When you create a connection, pass an external_id to link it to a record in your system:
curl -X POST "https://api.deck.co/v2/connections" \
  -H "Authorization: Bearer sk_live_..." \
  -H "Content-Type: application/json" \
  -d '{
    "source_id": "src_abc",
    "external_id": "user_12345",
    "auth_method": "username_password",
    "auth_credentials": {
      "username": "...",
      "password": "..."
    }
  }'
The external_id is stored on the connection and returned in all API responses and event payloads for that connection.

Constraints

  • Maximum length: 255 characters
  • Must be a string
  • Can be null (no external mapping)
  • Not required to be unique across connections, but in most cases you’ll want it to be meaningful

Multi-tenant patterns

If you’re building a platform where multiple end users connect to the same source, external_id is how you keep track of which connection belongs to which user.
The simplest pattern. Each user in your system has a single connection per source. Use your internal user ID as the external_id.
{
  "source_id": "src_bank",
  "external_id": "user_12345",
  "auth_method": "username_password",
  "auth_credentials": { ... }
}
To find a user’s connection later:
curl "https://api.deck.co/v2/connections?source_id=src_bank&external_id=user_12345" \
  -H "Authorization: Bearer sk_live_..."

Updating an external ID

You can update the external_id on an existing connection:
curl -X PATCH "https://api.deck.co/v2/connections/{connection_id}" \
  -H "Authorization: Bearer sk_live_..." \
  -H "Content-Type: application/json" \
  -d '{
    "external_id": "new_user_id"
  }'
Set it to null to remove the mapping:
{
  "external_id": null
}

External IDs in events

When a connection triggers an event (e.g., task_run.completed), the event payload includes the connection’s external_id.

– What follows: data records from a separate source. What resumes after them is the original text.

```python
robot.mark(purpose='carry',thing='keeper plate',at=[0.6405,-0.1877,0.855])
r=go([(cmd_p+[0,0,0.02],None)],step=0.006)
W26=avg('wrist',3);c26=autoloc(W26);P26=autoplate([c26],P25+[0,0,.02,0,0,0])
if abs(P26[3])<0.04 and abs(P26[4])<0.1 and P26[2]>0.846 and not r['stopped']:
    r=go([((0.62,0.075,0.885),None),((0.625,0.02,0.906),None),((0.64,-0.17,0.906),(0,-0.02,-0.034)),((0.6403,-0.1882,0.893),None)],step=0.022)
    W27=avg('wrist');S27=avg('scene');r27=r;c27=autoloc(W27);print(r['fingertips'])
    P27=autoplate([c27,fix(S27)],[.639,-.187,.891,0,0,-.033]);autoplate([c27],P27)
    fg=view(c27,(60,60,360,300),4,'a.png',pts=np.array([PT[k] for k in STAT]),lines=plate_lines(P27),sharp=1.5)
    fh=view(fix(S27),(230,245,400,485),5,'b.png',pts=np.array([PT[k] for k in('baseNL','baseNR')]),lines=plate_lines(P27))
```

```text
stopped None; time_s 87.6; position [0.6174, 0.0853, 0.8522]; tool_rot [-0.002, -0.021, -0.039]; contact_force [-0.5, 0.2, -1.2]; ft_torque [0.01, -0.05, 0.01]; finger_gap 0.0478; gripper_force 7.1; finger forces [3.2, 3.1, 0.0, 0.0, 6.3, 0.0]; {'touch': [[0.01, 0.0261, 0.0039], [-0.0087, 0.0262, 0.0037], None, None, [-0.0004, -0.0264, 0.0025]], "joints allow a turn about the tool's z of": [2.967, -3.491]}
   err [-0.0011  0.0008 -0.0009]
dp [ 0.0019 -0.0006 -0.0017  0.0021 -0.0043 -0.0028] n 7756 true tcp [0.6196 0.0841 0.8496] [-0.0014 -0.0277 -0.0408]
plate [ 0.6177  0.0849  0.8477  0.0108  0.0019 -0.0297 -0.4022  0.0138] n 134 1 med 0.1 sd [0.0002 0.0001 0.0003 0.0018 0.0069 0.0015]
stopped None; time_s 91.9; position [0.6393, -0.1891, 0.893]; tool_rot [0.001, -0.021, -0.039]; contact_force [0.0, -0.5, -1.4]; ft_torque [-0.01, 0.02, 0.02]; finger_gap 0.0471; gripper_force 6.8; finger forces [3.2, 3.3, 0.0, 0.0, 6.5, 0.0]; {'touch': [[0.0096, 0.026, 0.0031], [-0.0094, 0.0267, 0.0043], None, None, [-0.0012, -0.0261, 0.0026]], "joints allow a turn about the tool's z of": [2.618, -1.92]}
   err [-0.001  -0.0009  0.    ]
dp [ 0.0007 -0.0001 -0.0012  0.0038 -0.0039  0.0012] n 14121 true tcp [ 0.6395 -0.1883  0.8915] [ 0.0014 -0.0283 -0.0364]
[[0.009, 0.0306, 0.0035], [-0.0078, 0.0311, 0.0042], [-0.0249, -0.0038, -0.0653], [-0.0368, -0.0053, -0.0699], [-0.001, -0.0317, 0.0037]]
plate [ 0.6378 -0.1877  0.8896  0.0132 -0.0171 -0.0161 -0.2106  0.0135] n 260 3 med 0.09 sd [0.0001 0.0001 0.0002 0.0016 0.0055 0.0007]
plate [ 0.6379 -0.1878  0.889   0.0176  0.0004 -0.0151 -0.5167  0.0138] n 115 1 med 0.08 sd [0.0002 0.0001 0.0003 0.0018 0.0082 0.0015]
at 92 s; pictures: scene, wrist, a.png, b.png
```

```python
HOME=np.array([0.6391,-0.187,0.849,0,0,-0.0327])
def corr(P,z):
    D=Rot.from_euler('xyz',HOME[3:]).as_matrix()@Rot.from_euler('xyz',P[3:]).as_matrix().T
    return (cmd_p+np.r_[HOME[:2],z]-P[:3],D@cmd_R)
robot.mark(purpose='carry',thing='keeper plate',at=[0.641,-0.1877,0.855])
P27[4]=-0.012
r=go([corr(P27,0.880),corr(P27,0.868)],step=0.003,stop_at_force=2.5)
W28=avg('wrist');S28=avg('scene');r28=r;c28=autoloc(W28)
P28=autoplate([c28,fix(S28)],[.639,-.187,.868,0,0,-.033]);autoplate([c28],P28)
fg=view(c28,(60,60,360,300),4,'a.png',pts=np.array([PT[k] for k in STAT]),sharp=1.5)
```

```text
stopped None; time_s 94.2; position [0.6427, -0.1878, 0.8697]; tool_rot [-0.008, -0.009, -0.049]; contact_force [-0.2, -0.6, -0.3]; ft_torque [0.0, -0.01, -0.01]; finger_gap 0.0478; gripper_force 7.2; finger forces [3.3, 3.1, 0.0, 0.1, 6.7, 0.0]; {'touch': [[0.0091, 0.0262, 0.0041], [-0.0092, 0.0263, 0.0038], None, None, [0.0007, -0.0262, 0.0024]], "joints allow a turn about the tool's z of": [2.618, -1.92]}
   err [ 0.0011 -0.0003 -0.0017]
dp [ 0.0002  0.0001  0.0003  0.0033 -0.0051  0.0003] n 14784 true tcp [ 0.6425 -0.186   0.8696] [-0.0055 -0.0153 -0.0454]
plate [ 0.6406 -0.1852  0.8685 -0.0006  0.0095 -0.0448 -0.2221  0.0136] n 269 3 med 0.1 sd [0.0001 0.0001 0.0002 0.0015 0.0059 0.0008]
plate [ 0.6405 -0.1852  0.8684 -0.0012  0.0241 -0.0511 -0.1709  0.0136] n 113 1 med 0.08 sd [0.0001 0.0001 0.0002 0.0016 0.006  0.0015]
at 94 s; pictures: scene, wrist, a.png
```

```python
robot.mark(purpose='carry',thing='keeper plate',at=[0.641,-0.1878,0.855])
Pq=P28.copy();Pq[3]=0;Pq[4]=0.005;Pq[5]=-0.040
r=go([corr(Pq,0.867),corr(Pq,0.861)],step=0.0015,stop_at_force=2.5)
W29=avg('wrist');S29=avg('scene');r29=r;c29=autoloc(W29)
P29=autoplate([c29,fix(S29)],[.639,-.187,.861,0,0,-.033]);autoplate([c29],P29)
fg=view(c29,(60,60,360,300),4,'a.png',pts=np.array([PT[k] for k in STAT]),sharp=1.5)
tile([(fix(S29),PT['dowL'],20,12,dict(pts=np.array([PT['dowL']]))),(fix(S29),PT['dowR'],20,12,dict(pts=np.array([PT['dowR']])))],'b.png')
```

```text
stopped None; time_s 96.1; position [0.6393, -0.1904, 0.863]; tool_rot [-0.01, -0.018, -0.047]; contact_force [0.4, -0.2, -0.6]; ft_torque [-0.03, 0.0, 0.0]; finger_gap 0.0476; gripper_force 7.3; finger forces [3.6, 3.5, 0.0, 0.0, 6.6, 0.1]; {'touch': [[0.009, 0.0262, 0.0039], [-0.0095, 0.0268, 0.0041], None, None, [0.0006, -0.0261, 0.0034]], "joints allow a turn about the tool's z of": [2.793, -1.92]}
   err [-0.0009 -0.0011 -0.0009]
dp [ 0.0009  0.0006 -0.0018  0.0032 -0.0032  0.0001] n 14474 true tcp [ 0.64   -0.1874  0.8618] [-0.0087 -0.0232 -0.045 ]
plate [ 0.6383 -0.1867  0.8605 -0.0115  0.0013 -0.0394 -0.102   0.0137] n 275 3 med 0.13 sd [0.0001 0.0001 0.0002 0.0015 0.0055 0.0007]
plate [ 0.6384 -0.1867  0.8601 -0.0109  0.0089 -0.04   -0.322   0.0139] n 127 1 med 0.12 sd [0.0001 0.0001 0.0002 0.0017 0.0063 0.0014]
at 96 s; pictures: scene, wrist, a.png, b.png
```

This lets you route event processing to the right user in your system without an extra API call.
{
  "id": "evt_abc",
  "type": "task_run.completed",
  "data": {
    "id": "trun_xyz",
    "connection_id": "conn_def",
    "external_id": "user_12345",
    "status": "completed",
    "result": "success"
  }
}
Use this to look up the user in your database and take action (send a notification, update a record, trigger a downstream process) without needing to call GET /v2/connections/{connection_id}.

Best practices

  • Set external_id at creation time. It’s easier to set it upfront than to backfill later.
  • Use stable identifiers. Choose IDs that won’t change, like your database primary key or a UUID. Avoid using emails or usernames that users can modify.
  • Keep it consistent. Use the same external_id format across all connections for a given user. If you use user_12345 for one source, use it for all sources.
  • Use it for filtering. The list connections endpoint supports filtering by external_id, making it easy to find all connections for a specific user. You can also search by external_id in the Dashboard.